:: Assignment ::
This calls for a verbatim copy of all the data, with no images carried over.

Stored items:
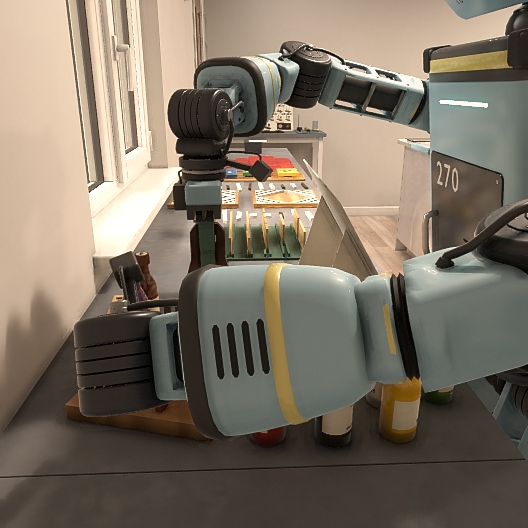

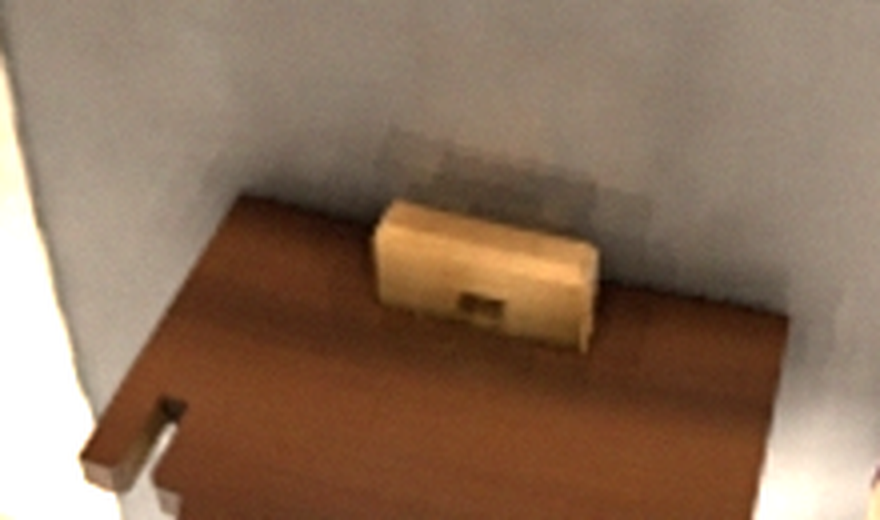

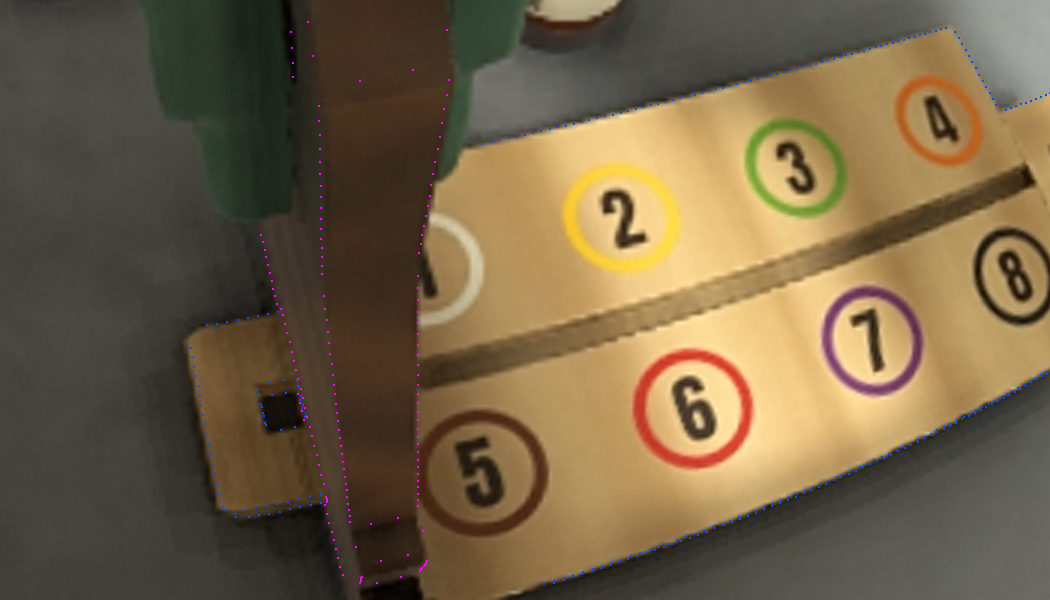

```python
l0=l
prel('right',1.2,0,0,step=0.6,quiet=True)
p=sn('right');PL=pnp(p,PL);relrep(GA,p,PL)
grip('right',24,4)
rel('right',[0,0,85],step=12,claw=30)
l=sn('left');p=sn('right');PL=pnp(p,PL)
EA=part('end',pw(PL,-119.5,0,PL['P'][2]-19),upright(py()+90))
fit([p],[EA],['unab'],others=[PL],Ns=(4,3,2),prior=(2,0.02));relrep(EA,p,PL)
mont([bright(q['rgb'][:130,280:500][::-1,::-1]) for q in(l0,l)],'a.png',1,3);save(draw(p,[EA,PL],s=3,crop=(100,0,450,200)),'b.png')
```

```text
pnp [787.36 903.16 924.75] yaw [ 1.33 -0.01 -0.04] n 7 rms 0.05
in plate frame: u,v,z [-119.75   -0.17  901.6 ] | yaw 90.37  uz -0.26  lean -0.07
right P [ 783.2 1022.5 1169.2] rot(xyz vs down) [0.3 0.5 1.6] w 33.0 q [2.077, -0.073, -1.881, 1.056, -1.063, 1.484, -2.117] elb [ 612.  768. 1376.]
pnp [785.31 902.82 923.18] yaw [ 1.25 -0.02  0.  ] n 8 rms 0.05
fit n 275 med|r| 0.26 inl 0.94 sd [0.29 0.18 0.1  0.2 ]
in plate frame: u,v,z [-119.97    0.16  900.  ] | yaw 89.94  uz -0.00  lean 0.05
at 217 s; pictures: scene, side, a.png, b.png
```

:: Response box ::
```python
l0=l
prel('right',1.2,0,0,step=0.6,quiet=True)
p=sn('right');PL=pnp(p,PL);relrep(GA,p,PL)
grip('right',24,4)
rel('right',[0,0,85],step=12,claw=30)
l=sn('left');p=sn('right');PL=pnp(p,PL)
EA=part('end',pw(PL,-119.5,0,PL['P'][2]-19),upright(py()+90))
fit([p],[EA],['unab'],others=[PL],Ns=(4,3,2),prior=(2,0.02));relrep(EA,p,PL)
mont([bright(q['rgb'][:130,280:500][::-1,::-1]) for q in(l0,l)],'a.png',1,3);save(draw(p,[EA,PL],s=3,crop=(100,0,450,200)),'b.png')
```

```text
pnp [787.36 903.16 924.75] yaw [ 1.33 -0.01 -0.04] n 7 rms 0.05
in plate frame: u,v,z [-119.75   -0.17  901.6 ] | yaw 90.37  uz -0.26  lean -0.07
right P [ 783.2 1022.5 1169.2] rot(xyz vs down) [0.3 0.5 1.6] w 33.0 q [2.077, -0.073, -1.881, 1.056, -1.063, 1.484, -2.117] elb [ 612.  768. 1376.]
pnp [785.31 902.82 923.18] yaw [ 1.25 -0.02  0.  ] n 8 rms 0.05
fit n 275 med|r| 0.26 inl 0.94 sd [0.29 0.18 0.1  0.2 ]
in plate frame: u,v,z [-119.97    0.16  900.  ] | yaw 89.94  uz -0.00  lean 0.05
at 217 s; pictures: scene, side, a.png, b.png
```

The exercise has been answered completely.